Accompagné de ses co-prévenus, Khalifa Sall a brièvement comparu, ce mardi 5 juin, dans la salle 4 du palais de justice de Dakar pour l’ouverture de son procès en appel. Fin mars, le maire de la capitale avait été condamné à cinq ans de prison et à une amende de 5 millions de FCFA (7 622 euros) pour « faux et usage de faux » et « escroquerie portant sur des fonds publics » dans l’affaire de la caisse d’avance de la mairie.
Au terme d’une brève audience, le procès a été reporté au 9 juillet. Les avocats de Khalifa Sall avaient demandé un report de six mois, dénonçant un empressement inédit dans la gestion du dossier et le non-respect de leurs droits à « préparer [sa] défense ». Selon eux, la course contre la montre du Parquet et de l’État du Sénégal – partie civile – vise uniquement à empêcher Khalifa Sall d’être candidat à l’élection présidentielle de 2019. Me Seydou Diagne, l’un des avocats de Khalifa Sall, s’explique à JA.
Jeune Afrique : Vous et vos confrères fustigez la date d’ouverture de ce procès en appel, qui intervient deux mois seulement après la condamnation de Khalifa Sall. Pourquoi ?
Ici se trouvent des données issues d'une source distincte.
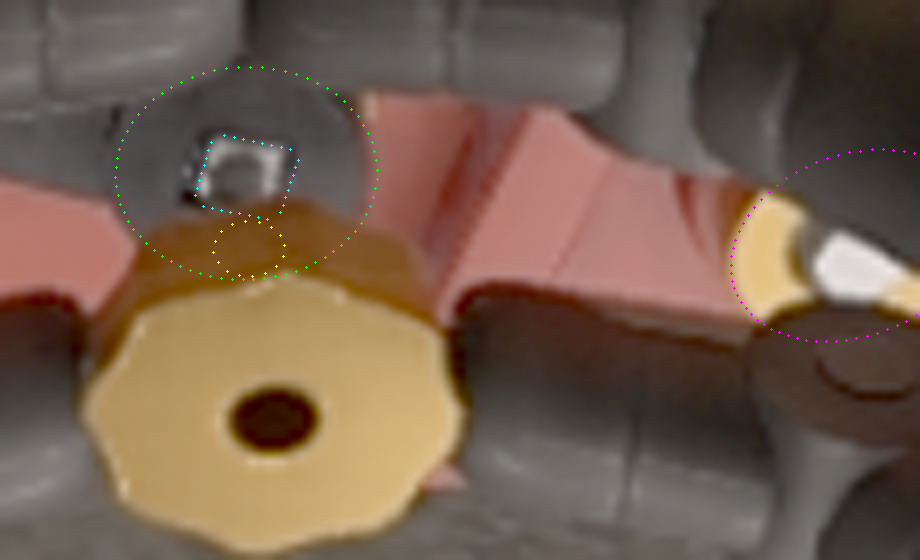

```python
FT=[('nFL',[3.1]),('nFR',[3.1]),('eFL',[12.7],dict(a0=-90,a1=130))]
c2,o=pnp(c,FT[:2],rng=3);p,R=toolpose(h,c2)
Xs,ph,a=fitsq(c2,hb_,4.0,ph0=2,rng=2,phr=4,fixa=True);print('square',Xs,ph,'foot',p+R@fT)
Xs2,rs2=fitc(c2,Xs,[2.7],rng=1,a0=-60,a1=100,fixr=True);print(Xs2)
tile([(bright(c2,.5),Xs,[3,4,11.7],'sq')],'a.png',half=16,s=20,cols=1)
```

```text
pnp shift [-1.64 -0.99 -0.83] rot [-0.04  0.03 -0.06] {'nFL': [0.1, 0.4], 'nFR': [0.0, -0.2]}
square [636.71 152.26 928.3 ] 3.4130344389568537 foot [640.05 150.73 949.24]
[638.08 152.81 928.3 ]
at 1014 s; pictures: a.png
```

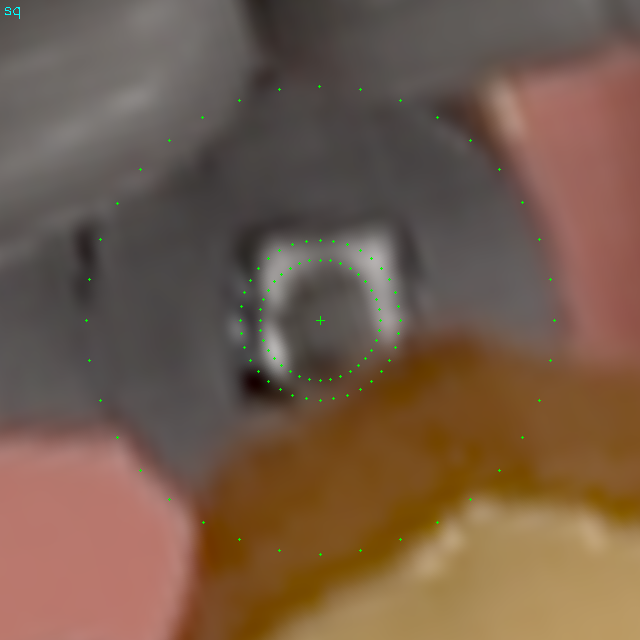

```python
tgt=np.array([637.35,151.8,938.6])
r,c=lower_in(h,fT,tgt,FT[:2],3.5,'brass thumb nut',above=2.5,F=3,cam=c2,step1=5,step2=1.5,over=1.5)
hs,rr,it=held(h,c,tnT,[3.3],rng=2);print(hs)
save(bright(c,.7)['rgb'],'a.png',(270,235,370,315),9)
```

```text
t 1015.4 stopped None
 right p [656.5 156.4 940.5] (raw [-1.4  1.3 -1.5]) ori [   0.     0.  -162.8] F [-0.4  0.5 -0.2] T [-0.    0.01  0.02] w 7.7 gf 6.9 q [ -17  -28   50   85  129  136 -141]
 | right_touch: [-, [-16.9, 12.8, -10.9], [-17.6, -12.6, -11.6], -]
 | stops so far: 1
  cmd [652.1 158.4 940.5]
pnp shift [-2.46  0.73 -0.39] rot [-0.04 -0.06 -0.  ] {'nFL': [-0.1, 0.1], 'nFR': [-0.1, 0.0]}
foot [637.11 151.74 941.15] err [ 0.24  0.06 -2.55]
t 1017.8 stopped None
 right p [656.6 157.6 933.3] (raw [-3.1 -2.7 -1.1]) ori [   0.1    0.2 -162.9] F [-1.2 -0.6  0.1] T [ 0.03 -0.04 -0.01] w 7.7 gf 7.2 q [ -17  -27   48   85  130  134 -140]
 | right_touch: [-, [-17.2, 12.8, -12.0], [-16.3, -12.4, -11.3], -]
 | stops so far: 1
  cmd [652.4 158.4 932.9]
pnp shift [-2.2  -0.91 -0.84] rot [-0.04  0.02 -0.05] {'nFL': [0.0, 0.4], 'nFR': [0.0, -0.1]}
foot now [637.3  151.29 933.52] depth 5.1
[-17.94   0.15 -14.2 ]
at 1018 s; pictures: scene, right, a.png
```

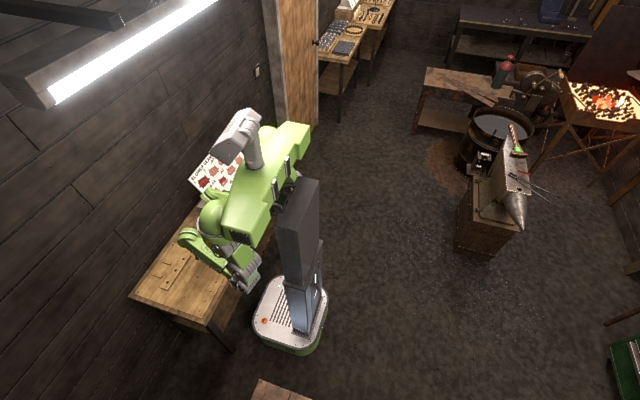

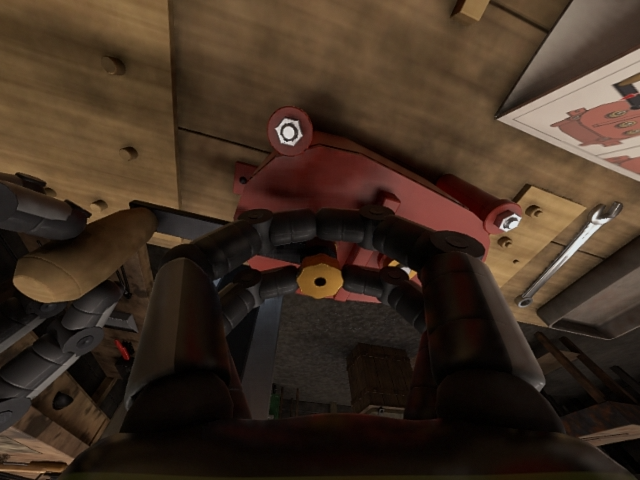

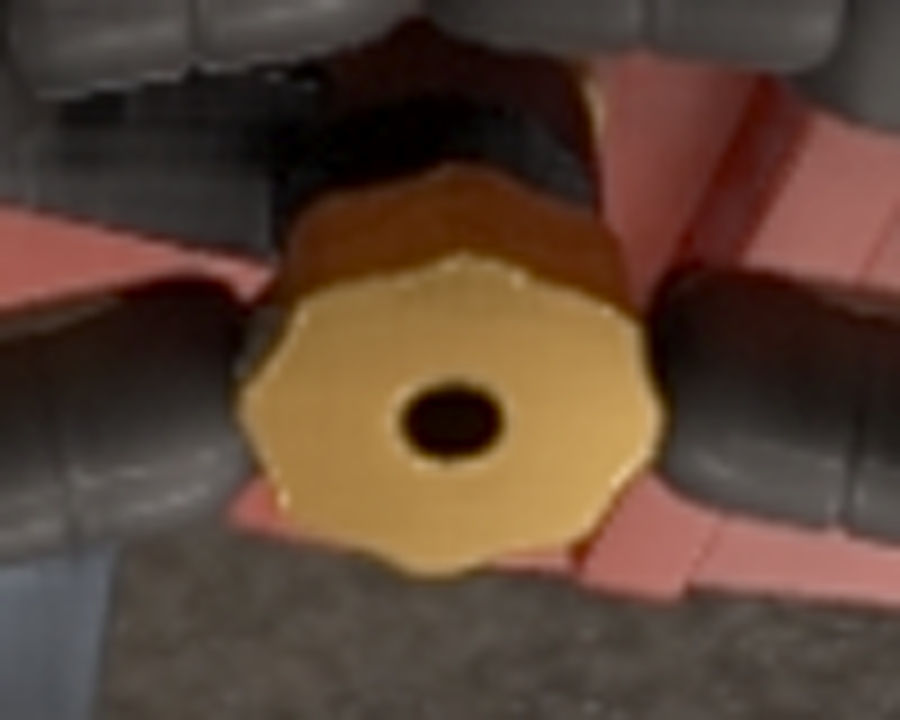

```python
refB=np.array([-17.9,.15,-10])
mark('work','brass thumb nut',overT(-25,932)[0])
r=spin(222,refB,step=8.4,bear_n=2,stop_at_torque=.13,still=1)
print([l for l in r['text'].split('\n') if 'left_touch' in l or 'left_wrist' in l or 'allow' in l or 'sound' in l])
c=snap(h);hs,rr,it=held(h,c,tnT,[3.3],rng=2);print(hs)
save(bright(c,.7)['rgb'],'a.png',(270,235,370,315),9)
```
Me Seydou Diagne : Des milliers de Sénégalais sont actuellement incarcérés dans l’attente d’être jugés. Or la justice sénégalaise ne s’empresse pas d’examiner leur dossier, contrairement à celui de mon client. C’est le signe qu’il existe une pression pour que cette affaire soit pliée au plus vite.
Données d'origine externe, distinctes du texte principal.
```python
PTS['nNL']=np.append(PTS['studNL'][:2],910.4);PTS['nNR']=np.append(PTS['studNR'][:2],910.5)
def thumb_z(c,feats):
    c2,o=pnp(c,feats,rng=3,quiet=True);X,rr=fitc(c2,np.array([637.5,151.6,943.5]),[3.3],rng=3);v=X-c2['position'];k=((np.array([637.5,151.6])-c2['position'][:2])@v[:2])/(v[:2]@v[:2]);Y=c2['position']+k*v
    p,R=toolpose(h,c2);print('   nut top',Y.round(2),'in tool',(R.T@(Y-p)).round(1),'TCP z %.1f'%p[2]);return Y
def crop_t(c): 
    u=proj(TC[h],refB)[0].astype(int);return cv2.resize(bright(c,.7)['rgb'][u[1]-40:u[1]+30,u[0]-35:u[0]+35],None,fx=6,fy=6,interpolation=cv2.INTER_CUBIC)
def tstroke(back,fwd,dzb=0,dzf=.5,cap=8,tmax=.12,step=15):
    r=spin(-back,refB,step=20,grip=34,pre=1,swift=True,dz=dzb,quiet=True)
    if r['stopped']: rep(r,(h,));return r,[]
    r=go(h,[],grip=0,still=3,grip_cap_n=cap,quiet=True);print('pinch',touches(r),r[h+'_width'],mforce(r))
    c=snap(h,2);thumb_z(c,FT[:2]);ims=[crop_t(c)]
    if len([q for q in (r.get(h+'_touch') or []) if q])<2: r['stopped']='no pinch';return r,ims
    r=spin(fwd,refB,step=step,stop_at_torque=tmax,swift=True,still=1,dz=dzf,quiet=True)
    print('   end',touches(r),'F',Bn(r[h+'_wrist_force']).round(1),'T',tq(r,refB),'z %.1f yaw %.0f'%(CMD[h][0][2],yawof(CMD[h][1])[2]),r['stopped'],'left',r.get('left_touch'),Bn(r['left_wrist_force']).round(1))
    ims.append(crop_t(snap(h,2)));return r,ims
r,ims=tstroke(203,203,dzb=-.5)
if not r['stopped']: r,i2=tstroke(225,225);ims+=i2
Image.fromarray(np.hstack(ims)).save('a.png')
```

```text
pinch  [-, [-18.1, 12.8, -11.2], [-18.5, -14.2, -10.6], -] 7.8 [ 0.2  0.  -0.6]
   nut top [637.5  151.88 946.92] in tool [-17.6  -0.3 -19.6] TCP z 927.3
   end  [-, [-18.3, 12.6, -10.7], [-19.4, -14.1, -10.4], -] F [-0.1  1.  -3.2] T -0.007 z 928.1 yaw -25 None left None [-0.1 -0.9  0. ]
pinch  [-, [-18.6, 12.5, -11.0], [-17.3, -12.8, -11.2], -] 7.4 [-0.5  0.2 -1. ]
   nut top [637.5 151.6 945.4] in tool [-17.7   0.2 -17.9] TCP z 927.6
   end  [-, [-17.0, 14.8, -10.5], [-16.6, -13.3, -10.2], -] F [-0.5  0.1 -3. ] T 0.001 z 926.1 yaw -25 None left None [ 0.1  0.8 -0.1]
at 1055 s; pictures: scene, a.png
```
Ce n’est pas le rôle de la justice sénégalaise de s’immiscer dans une compétition électorale
C’est inacceptable, et cela n’est pas conforme aux garanties minimales d’un procès équitable. La seule raison de cet empressement sans précédent est la candidature de Khalifa Sall à l’élection présidentielle de 2019, puisqu’il est un opposant du président Macky Sall. Ce n’est pas le rôle de la justice sénégalaise de s’immiscer dans une compétition électorale.
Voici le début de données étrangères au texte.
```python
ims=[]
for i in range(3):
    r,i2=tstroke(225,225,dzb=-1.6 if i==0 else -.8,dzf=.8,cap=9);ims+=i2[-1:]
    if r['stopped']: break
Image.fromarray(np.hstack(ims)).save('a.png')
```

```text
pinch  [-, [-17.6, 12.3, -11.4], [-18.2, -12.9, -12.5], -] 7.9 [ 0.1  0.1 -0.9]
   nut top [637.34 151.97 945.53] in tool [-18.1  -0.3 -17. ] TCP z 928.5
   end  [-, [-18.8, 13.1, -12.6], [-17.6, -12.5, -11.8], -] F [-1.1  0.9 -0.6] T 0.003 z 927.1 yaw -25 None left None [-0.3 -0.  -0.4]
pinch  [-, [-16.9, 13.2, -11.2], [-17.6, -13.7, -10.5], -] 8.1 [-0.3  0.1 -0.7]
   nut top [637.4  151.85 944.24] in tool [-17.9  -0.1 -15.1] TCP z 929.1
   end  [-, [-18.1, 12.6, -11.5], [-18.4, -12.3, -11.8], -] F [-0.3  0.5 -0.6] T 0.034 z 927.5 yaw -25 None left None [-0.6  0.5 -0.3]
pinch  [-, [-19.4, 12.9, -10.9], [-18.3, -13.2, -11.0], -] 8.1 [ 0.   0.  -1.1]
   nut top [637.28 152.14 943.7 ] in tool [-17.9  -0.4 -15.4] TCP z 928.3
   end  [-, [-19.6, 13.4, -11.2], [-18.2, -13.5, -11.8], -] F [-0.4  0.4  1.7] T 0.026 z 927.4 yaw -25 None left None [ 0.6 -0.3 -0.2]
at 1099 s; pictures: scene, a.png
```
L’ouverture des débats a été renvoyée au 9 juillet, alors que vous demandiez un renvoi à novembre. Pourquoi avez-vous sollicité un report si lointain ?
Nous avons demandé un report de six mois afin d’être en mesure de préparer normalement notre défense, conformément aux conditions pour un procès équitable. Ce droit nous est garanti par les instruments juridiques internationaux. Je vous l’assure : si les conditions d’un procès équitable sont réunies, aucune condamnation ne pourra être prononcée contre Khalifa Sall. En revanche, si le droit est violé et si trop de pouvoir est donné à l’État du Sénégal ou au procureur, la décision sera évidemment défavorable à notre client.
C’est pourtant le tribunal qui a fixé ce délai : ni le Parquet ni la partie civile…
Qu’il s’agisse de la durée du report ou de la condamnation en première instance, ce sont des décisions fantoches ! L’argent qui aurait disparu [des caisses de la mairie, ndlr] et la supposée reddition des comptes ne sont que des prétextes. La justice est utilisée par le régime du président Macky Sall pour accélérer le procès. Pour que Khalifa Sall soit définitivement mis hors course, il leur faudrait que sa condamnation soit confirmée en cassation avant le mois de novembre – date du dépôt des candidatures à la présidentielle. Donc il leur faut évacuer l’appel avant la fin juillet.
S’il est condamné, nous nous pourvoirons en cassation et Khalifa Sall maintiendra sa candidature à l’élection de 2019
Après cette condamnation en première instance, quelle stratégie adoptera la défense en appel ?
À nos yeux, Khalifa Sall n’a commis aucun détournement. Aucune des accusations portées contre lui n’est fondée, comme en témoigne l’amende dérisoire décidée en première instance. L’État du Sénégal a été débouté de sa demande de versement de plus de 6 milliards de FCFA, preuve qu’il n’a rien à faire dans ce procès. C’était un premier pas. Il faut désormais faire contester la déclaration de culpabilité et la condamnation.
Quel serait l’effet d’une condamnation en appel sur les ambitions présidentielles de Khalifa Sall ?
Aucune. S’il est condamné, nous nous pourvoirons en cassation et Khalifa Sall maintiendra sa candidature à l’élection de 2019.